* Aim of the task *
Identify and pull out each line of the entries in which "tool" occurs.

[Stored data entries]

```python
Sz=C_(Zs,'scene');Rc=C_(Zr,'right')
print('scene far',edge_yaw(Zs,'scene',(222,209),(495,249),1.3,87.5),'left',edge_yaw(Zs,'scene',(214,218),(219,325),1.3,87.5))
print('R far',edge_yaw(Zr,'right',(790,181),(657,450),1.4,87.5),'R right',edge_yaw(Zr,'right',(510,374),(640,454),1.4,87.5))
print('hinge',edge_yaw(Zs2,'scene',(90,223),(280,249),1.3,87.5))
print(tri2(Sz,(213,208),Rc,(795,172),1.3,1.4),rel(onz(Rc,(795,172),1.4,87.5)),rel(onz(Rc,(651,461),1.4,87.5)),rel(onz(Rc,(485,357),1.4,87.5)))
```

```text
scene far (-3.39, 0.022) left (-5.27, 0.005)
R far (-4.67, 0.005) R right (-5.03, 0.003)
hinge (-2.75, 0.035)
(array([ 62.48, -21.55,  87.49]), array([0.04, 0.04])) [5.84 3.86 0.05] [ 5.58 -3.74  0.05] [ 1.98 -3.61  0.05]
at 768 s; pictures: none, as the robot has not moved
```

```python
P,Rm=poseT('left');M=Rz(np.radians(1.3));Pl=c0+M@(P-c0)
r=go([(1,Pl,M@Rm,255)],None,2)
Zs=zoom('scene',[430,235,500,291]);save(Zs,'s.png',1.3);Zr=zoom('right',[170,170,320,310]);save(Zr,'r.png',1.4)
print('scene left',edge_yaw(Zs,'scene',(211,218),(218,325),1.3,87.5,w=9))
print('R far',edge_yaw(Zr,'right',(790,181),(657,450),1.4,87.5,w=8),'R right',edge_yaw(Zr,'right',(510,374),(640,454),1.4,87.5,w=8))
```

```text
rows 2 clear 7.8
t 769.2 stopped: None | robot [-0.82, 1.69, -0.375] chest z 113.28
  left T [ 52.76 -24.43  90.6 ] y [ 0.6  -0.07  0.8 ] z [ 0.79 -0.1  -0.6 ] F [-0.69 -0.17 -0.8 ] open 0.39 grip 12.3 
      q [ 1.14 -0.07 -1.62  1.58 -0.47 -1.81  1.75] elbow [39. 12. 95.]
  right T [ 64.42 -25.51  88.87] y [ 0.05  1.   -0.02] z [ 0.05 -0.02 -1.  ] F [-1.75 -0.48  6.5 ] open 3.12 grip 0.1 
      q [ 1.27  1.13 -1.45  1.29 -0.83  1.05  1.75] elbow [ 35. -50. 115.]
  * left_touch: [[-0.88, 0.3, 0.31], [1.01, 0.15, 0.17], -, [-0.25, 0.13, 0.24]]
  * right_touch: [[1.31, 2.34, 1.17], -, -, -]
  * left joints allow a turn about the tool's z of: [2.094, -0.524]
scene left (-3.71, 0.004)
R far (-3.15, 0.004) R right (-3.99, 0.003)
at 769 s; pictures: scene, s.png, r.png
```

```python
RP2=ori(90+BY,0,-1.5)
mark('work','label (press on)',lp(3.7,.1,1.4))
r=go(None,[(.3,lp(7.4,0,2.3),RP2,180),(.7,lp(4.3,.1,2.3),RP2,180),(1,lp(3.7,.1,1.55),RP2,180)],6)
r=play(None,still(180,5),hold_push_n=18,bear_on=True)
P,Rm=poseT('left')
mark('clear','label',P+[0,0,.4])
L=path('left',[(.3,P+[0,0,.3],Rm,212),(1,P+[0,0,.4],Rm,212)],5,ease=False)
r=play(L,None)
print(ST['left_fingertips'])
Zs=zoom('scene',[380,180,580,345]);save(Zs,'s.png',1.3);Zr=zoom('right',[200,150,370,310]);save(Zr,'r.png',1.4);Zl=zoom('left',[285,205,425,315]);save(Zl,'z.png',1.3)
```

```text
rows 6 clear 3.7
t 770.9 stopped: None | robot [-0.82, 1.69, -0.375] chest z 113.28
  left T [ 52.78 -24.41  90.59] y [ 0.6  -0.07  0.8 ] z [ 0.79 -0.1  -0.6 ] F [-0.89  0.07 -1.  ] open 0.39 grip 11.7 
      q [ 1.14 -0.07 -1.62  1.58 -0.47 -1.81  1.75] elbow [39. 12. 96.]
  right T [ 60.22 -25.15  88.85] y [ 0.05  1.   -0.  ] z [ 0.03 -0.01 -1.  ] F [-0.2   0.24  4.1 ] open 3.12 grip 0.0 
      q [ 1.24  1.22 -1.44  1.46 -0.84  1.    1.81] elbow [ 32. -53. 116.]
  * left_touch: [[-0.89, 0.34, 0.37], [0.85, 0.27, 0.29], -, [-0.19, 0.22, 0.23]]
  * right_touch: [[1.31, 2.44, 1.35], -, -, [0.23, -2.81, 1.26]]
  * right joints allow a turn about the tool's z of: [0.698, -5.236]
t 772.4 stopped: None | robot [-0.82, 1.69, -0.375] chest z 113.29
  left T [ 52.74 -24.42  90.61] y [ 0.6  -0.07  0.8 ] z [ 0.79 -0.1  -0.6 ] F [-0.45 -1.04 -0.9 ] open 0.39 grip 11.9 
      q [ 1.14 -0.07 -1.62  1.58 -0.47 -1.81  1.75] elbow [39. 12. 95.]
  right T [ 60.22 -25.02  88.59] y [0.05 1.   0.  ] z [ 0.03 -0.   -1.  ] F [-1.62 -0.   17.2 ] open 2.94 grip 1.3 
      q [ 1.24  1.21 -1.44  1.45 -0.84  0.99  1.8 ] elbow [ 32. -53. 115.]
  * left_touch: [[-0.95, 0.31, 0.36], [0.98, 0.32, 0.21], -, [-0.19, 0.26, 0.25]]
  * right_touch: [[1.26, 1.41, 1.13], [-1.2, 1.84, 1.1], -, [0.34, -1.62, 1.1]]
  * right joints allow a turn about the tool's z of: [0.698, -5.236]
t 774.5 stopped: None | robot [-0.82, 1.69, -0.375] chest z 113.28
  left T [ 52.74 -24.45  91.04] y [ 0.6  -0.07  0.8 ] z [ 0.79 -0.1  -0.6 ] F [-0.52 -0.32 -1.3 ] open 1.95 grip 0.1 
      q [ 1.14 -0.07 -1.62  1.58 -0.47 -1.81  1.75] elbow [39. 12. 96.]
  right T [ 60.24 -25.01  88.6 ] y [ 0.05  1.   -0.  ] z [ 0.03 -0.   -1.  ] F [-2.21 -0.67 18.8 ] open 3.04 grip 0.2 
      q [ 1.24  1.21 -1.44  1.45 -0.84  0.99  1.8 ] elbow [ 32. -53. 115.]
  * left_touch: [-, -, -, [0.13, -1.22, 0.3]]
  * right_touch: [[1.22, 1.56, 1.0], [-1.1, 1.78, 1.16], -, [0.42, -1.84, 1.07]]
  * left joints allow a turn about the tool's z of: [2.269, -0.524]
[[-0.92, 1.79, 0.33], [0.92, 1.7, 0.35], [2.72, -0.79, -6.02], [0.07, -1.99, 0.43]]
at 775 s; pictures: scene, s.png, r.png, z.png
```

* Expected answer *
  * left joints allow a turn about the tool's z of: [2.094, -0.524]
  * right joints allow a turn about the tool's z of: [0.698, -5.236]
  * right joints allow a turn about the tool's z of: [0.698, -5.236]
  * left joints allow a turn about the tool's z of: [2.269, -0.524]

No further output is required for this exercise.